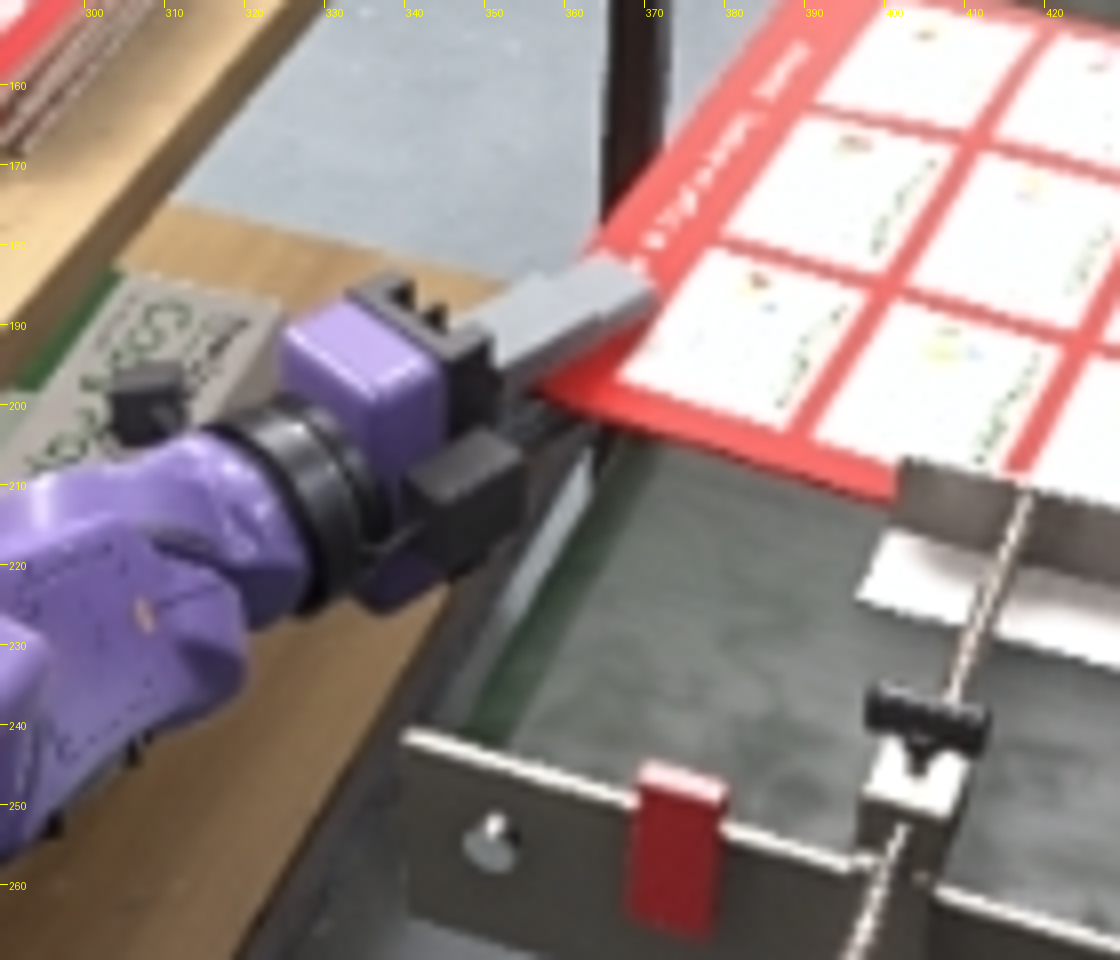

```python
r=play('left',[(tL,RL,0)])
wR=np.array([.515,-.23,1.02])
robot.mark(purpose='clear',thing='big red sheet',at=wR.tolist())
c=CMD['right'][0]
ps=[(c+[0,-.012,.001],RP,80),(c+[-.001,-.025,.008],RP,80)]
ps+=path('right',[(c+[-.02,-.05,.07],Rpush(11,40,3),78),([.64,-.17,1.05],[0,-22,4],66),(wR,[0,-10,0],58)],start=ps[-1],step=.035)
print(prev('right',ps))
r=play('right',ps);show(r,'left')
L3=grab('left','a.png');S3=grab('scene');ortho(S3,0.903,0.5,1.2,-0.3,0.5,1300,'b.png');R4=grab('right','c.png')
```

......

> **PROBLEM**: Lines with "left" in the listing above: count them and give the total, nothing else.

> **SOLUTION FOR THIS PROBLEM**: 3